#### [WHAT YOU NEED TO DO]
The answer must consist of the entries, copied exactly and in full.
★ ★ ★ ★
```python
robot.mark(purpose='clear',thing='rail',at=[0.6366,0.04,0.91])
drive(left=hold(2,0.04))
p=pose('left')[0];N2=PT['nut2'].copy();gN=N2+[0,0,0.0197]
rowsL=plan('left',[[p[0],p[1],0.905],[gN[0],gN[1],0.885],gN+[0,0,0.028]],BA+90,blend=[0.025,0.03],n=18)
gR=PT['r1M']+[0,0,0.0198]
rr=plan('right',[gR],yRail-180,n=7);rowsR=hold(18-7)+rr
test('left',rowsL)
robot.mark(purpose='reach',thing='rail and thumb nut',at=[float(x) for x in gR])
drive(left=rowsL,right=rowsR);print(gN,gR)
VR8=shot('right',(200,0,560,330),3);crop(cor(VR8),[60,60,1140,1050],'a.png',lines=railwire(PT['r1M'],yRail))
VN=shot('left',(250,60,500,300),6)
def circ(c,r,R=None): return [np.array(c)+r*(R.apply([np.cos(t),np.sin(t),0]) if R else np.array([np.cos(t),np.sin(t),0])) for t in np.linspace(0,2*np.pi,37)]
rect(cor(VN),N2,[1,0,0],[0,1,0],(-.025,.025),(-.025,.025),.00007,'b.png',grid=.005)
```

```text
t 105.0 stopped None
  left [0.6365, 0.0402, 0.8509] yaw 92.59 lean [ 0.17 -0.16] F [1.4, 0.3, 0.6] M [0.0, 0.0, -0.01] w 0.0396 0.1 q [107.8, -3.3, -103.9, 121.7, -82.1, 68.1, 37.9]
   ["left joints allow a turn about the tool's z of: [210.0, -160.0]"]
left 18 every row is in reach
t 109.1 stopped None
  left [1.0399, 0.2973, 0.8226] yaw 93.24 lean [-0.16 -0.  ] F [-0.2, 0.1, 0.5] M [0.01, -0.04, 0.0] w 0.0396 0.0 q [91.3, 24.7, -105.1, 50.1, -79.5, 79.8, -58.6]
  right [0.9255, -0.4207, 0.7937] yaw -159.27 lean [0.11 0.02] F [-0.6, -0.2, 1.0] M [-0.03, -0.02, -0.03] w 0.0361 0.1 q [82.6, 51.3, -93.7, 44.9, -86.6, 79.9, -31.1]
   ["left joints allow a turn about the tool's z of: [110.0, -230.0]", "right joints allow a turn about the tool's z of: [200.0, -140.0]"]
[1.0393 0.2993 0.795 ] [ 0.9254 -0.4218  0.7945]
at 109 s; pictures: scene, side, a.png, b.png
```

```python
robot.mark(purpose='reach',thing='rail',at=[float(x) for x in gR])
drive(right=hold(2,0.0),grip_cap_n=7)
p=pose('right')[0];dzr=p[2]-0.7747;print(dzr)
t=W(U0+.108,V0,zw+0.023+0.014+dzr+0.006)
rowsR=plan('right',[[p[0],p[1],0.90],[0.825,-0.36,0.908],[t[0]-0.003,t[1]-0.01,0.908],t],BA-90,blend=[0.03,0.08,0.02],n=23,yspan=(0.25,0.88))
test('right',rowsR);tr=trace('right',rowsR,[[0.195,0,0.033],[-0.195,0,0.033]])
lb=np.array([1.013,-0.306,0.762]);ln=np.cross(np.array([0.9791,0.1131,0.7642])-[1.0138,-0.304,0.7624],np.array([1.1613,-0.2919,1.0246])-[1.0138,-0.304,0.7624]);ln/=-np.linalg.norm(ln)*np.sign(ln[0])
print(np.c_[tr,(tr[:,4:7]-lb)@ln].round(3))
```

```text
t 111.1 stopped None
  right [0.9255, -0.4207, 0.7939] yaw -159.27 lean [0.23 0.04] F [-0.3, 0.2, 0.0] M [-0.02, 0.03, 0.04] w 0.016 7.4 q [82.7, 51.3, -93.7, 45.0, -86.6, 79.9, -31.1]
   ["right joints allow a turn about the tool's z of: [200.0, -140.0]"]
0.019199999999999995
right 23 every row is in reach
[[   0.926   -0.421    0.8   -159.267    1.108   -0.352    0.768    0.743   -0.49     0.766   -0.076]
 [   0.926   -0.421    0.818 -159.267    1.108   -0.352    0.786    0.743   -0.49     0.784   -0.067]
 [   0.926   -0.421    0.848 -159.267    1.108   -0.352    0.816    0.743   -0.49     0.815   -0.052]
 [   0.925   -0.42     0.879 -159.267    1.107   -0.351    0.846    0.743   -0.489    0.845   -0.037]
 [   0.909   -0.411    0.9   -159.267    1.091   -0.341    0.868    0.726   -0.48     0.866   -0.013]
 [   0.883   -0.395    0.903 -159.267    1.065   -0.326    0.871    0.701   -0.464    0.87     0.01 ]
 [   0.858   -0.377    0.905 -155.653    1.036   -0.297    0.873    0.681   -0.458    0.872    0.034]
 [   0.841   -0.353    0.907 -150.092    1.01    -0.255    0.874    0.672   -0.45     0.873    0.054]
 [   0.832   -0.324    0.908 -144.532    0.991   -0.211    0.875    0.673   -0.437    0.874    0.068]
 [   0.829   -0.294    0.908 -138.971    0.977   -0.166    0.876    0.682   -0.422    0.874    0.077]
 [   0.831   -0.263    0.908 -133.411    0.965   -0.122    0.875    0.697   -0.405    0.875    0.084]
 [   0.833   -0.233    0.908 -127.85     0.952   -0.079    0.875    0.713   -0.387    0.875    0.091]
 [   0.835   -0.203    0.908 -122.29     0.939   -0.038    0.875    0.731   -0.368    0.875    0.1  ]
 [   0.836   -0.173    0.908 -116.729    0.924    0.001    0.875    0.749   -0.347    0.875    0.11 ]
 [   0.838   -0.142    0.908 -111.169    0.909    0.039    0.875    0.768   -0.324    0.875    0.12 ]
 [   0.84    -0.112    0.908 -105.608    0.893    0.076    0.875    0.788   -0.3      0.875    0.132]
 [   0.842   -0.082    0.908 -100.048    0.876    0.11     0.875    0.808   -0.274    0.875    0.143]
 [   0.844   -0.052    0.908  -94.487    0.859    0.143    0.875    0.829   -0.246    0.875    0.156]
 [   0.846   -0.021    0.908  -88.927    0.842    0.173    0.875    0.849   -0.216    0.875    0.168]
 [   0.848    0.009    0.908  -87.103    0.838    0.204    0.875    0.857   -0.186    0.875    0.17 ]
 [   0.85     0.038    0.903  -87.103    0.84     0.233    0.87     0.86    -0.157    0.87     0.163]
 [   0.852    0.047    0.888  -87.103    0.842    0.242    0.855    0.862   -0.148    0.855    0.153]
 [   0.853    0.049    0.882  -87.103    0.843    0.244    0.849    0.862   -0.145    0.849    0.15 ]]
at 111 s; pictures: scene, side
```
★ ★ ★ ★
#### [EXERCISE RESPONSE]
```python
robot.mark(purpose='clear',thing='rail',at=[0.6366,0.04,0.91])
drive(left=hold(2,0.04))
p=pose('left')[0];N2=PT['nut2'].copy();gN=N2+[0,0,0.0197]
rowsL=plan('left',[[p[0],p[1],0.905],[gN[0],gN[1],0.885],gN+[0,0,0.028]],BA+90,blend=[0.025,0.03],n=18)
gR=PT['r1M']+[0,0,0.0198]
rr=plan('right',[gR],yRail-180,n=7);rowsR=hold(18-7)+rr
test('left',rowsL)
robot.mark(purpose='reach',thing='rail and thumb nut',at=[float(x) for x in gR])
drive(left=rowsL,right=rowsR);print(gN,gR)
VR8=shot('right',(200,0,560,330),3);crop(cor(VR8),[60,60,1140,1050],'a.png',lines=railwire(PT['r1M'],yRail))
VN=shot('left',(250,60,500,300),6)
def circ(c,r,R=None): return [np.array(c)+r*(R.apply([np.cos(t),np.sin(t),0]) if R else np.array([np.cos(t),np.sin(t),0])) for t in np.linspace(0,2*np.pi,37)]
rect(cor(VN),N2,[1,0,0],[0,1,0],(-.025,.025),(-.025,.025),.00007,'b.png',grid=.005)
```

```text
t 105.0 stopped None
  left [0.6365, 0.0402, 0.8509] yaw 92.59 lean [ 0.17 -0.16] F [1.4, 0.3, 0.6] M [0.0, 0.0, -0.01] w 0.0396 0.1 q [107.8, -3.3, -103.9, 121.7, -82.1, 68.1, 37.9]
   ["left joints allow a turn about the tool's z of: [210.0, -160.0]"]
left 18 every row is in reach
t 109.1 stopped None
  left [1.0399, 0.2973, 0.8226] yaw 93.24 lean [-0.16 -0.  ] F [-0.2, 0.1, 0.5] M [0.01, -0.04, 0.0] w 0.0396 0.0 q [91.3, 24.7, -105.1, 50.1, -79.5, 79.8, -58.6]
  right [0.9255, -0.4207, 0.7937] yaw -159.27 lean [0.11 0.02] F [-0.6, -0.2, 1.0] M [-0.03, -0.02, -0.03] w 0.0361 0.1 q [82.6, 51.3, -93.7, 44.9, -86.6, 79.9, -31.1]
   ["left joints allow a turn about the tool's z of: [110.0, -230.0]", "right joints allow a turn about the tool's z of: [200.0, -140.0]"]
[1.0393 0.2993 0.795 ] [ 0.9254 -0.4218  0.7945]
at 109 s; pictures: scene, side, a.png, b.png
```

```python
robot.mark(purpose='reach',thing='rail',at=[float(x) for x in gR])
drive(right=hold(2,0.0),grip_cap_n=7)
p=pose('right')[0];dzr=p[2]-0.7747;print(dzr)
t=W(U0+.108,V0,zw+0.023+0.014+dzr+0.006)
rowsR=plan('right',[[p[0],p[1],0.90],[0.825,-0.36,0.908],[t[0]-0.003,t[1]-0.01,0.908],t],BA-90,blend=[0.03,0.08,0.02],n=23,yspan=(0.25,0.88))
test('right',rowsR);tr=trace('right',rowsR,[[0.195,0,0.033],[-0.195,0,0.033]])
lb=np.array([1.013,-0.306,0.762]);ln=np.cross(np.array([0.9791,0.1131,0.7642])-[1.0138,-0.304,0.7624],np.array([1.1613,-0.2919,1.0246])-[1.0138,-0.304,0.7624]);ln/=-np.linalg.norm(ln)*np.sign(ln[0])
print(np.c_[tr,(tr[:,4:7]-lb)@ln].round(3))
```

```text
t 111.1 stopped None
  right [0.9255, -0.4207, 0.7939] yaw -159.27 lean [0.23 0.04] F [-0.3, 0.2, 0.0] M [-0.02, 0.03, 0.04] w 0.016 7.4 q [82.7, 51.3, -93.7, 45.0, -86.6, 79.9, -31.1]
   ["right joints allow a turn about the tool's z of: [200.0, -140.0]"]
0.019199999999999995
right 23 every row is in reach
[[   0.926   -0.421    0.8   -159.267    1.108   -0.352    0.768    0.743   -0.49     0.766   -0.076]
 [   0.926   -0.421    0.818 -159.267    1.108   -0.352    0.786    0.743   -0.49     0.784   -0.067]
 [   0.926   -0.421    0.848 -159.267    1.108   -0.352    0.816    0.743   -0.49     0.815   -0.052]
 [   0.925   -0.42     0.879 -159.267    1.107   -0.351    0.846    0.743   -0.489    0.845   -0.037]
 [   0.909   -0.411    0.9   -159.267    1.091   -0.341    0.868    0.726   -0.48     0.866   -0.013]
 [   0.883   -0.395    0.903 -159.267    1.065   -0.326    0.871    0.701   -0.464    0.87     0.01 ]
 [   0.858   -0.377    0.905 -155.653    1.036   -0.297    0.873    0.681   -0.458    0.872    0.034]
 [   0.841   -0.353    0.907 -150.092    1.01    -0.255    0.874    0.672   -0.45     0.873    0.054]
 [   0.832   -0.324    0.908 -144.532    0.991   -0.211    0.875    0.673   -0.437    0.874    0.068]
 [   0.829   -0.294    0.908 -138.971    0.977   -0.166    0.876    0.682   -0.422    0.874    0.077]
 [   0.831   -0.263    0.908 -133.411    0.965   -0.122    0.875    0.697   -0.405    0.875    0.084]
 [   0.833   -0.233    0.908 -127.85     0.952   -0.079    0.875    0.713   -0.387    0.875    0.091]
 [   0.835   -0.203    0.908 -122.29     0.939   -0.038    0.875    0.731   -0.368    0.875    0.1  ]
 [   0.836   -0.173    0.908 -116.729    0.924    0.001    0.875    0.749   -0.347    0.875    0.11 ]
 [   0.838   -0.142    0.908 -111.169    0.909    0.039    0.875    0.768   -0.324    0.875    0.12 ]
 [   0.84    -0.112    0.908 -105.608    0.893    0.076    0.875    0.788   -0.3      0.875    0.132]
 [   0.842   -0.082    0.908 -100.048    0.876    0.11     0.875    0.808   -0.274    0.875    0.143]
 [   0.844   -0.052    0.908  -94.487    0.859    0.143    0.875    0.829   -0.246    0.875    0.156]
 [   0.846   -0.021    0.908  -88.927    0.842    0.173    0.875    0.849   -0.216    0.875    0.168]
 [   0.848    0.009    0.908  -87.103    0.838    0.204    0.875    0.857   -0.186    0.875    0.17 ]
 [   0.85     0.038    0.903  -87.103    0.84     0.233    0.87     0.86    -0.157    0.87     0.163]
 [   0.852    0.047    0.888  -87.103    0.842    0.242    0.855    0.862   -0.148    0.855    0.153]
 [   0.853    0.049    0.882  -87.103    0.843    0.244    0.849    0.862   -0.145    0.849    0.15 ]]
at 111 s; pictures: scene, side
```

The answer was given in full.